The feel of him, that scent, the light scruff of his beard, all of it was too much to take. His voice was comforting and gentle, and soothing. It made her want to curl up into him and find some sort of shelter. And he didn't protest when she did. Rather, he tenderly touched her hair and she found herself ridiculously grateful that these ghosts, this version of them, were corporeal. "I'm scared," she admitted in a soft, tearful whisper. "What if I mess it up all over again? What if I'm a terrible mother? Or I can't be who she needs to keep her from turning into...into him?"
His arms wrapped around her, holding her close, more like a child than a lover and she found she was all right with that. "Henry was born to you, with a father who was hardly a prize to be won. He was raised by the most evil power in our kingdom. And he? Is the personified version of goodness and light. And hope, Emma. You have to have hope."

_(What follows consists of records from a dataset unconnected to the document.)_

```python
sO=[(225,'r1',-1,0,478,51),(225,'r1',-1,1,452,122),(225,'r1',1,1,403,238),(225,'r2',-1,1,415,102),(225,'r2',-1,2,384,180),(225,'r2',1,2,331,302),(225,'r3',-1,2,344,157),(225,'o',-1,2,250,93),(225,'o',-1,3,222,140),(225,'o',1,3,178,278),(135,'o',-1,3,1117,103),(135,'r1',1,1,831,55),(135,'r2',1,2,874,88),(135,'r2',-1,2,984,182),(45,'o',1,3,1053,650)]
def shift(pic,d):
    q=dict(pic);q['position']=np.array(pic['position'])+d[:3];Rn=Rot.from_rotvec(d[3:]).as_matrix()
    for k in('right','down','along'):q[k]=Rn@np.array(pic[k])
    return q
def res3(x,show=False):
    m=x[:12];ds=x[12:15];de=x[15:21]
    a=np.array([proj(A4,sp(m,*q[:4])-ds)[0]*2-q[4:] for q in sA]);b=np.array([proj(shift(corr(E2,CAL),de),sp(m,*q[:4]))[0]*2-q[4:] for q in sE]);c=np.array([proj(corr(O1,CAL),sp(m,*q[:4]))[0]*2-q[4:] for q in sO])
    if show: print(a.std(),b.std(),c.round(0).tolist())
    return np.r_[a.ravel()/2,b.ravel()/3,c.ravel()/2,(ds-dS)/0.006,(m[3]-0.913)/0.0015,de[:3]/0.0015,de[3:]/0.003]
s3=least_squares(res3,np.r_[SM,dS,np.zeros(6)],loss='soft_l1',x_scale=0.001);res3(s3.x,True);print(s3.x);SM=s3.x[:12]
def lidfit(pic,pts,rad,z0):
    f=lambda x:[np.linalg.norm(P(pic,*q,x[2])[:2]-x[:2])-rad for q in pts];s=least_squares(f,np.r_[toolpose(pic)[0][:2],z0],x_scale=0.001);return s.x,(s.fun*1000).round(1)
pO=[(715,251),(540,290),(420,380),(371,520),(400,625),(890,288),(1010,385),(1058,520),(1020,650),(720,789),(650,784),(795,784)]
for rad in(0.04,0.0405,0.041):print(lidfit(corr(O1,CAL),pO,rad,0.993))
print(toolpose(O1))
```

"Hope Swan?" she asked, giggling over her tears. "Terrible name."
Graham laughed, and the sound rumbled pleasantly in her ears. "You'll think of something. Just remember, Emma. You're not alone. Even when I'm gone. So many people here care for you, even in spite of the mistakes you've made. You can pick up the pieces and move on. You just have to have faith in them. And in yourself."
She didn't know when she'd fallen asleep again. All she knew was she woke up curled at Graham's side. And, for the first time in a long time, her sleep was deep and peaceful.